Wer früher im Winter großflächig Streugut ausbringen wollte, hatte zwei Möglichkeiten: hydraulisch oder mechanisch angetriebene Streumaschinen. Die dazugehörigen Trägerfahrzeuge mit Hydraulikantrieb oder Gelenkwelle sind oft wartungsintensiv und auch verhältnismäßig teuer – zu teuer für viele Kommunen oder Betriebe. Demzufolge musste vielerorts per Hand gestreut werden – mit unbefriedigenden Folgen: großer Materialverbrauch, ungleiche Verteilung und nicht zuletzt eine hohe Belastung des Personals. Der Ruf nach einer kostengünstigen Alternative wurde laut.
Neue Nische

Der „MiniVario“ verstreut Dünger oder Schneckenkorn auch auf der schmalen Fläche zwischen Weinreben
Die Lösung kam von LEHNER Agrar. Vor über zehn Jahren begann das Familienunternehmen damit, aufsetzbare Streumaschinen für so gut wie alle Fahrzeugtypen zu entwickeln, vom kleinen Quad über den herkömmlichen Pkw bis hin zum ausgewachsenen Feuerwehrwagen. Dabei hatte sich der Betrieb am Rande der Ostalb in Baden-Württemberg eigentlich auf den Handel von Saatgut, Dünger und Pflanzenschutzmittel spezialisiert. Der Schwenk zum Tüfteln und Knobeln lässt sich aber ganz schwäbisch-pragmatisch begründen: Das Kerngeschäft von LEHNER Agrar unterliegt starken saisonalen Schwankungen, im Winter führte das regelmäßig zu einer geringen Arbeitsauslastung. Als die Geschäftsführung eher zufällig auf das Potenzial von handlichen Streumaschinen aufmerksam wurde, beschloss sie, Pionierarbeit auf diesem Gebiet zu leisten. Das Unternehmen schlug so zwei Fliegen mit einer Klappe: Vollzeitbeschäftigung für die Belegschaft und Erschließung eines neuen, lukrativen Geschäftsfelds.

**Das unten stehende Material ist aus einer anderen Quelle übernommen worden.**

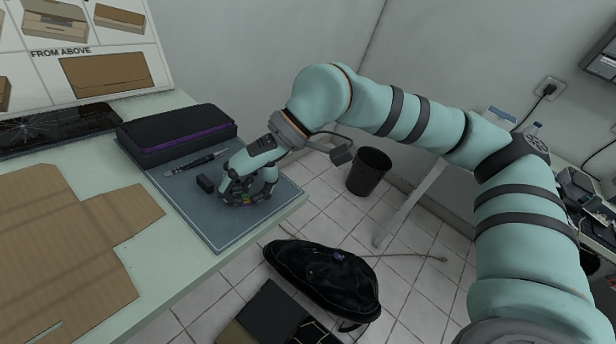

Auch der technische Ansatz ist pragmatisch. Die Streumaschine „POLARO“ nutzt einfach eine bereits im Fahrzeug vorhandene Energiequelle: elektrischen Strom. Sie holt sich ihre Kraft komplett per Bordspannungssteckdose aus der Lichtmaschine. So treibt sie einen Elektromotor an, der die Energie auf einen Drehteller überträgt. Dessen Drehgeschwindigkeit bestimmt die Flugweite des Streuguts. Der Anwender kann diesen Prozess stufenlos regulieren, um so schmale Gehwege genauso wie großflächige Parkplätze wirkungsvoll zu streuen.
Ausfallquote: null
Was in der Theorie ganz simpel klingt, brachte in der Entwicklung kleine Tücken mit sich. Der Elektromotor muss schließlich mit bis zu 3.000 Umdrehungen einiges leisten, darf dabei aber den Kreislauf des Trägerfahrzeugs nicht mit zu großen Strömen belasten. Eine 12-Volt-Autobatterie käme sonst schnell an ihre Grenzen.
Als es an die Auslegung eines entsprechenden Motors für die Streumaschine ging, holten sich die LEHNER Entwickler daher Unterstützung von ebm-papst in St. Georgen. „Da das Gerät unter relativ widrigen Umweltbedingungen laufen muss, entschieden wir uns für einen robusten BCI-Motor“, erläutert Thomas Schrag, Branchenmanager für Antriebstechnik bei ebm-papst St. Georgen. „Der bringt auch die notwendige Energieeffizienz mit, um den Stromkreis nicht zu überlasten.“ Trotzdem nahmen die St. Georgener gemeinsam mit den Partnern die Anwendung noch einmal genau unter die Lupe, um den Wirkungsgrad in den relevanten Leistungsregionen weiter zu optimieren. Der BCI-Motor überzeugte die Entwickler mit seiner guten Regelbarkeit und hoher Lebensdauer bei minimalem Wartungsaufwand. „Bisher haben wir keine einzige Reklamation vorliegen“, bestätigt Schrag.
Bei diesen überzeugenden Argumenten ist es nur konsequent, dass sich der „POLARO“ zum absoluten Verkaufsschlager für LEHNER Agrar entwickelte: Fanden im ersten Jahr noch 100 Stück einen Abnehmer, waren es ein Jahr später schon 1.000. Da blieb es nicht lange bei einem Modell: Weitere spezialisierte Streumaschinen folgten, etwa zur Bekämpfung von Schädlingen in der Landwirtschaft oder für Feuerwehrfahrzeuge. Der Export von Streutechnik macht mittlerweile 40 Prozent des Geschäfts aus. Tendenz: steigend.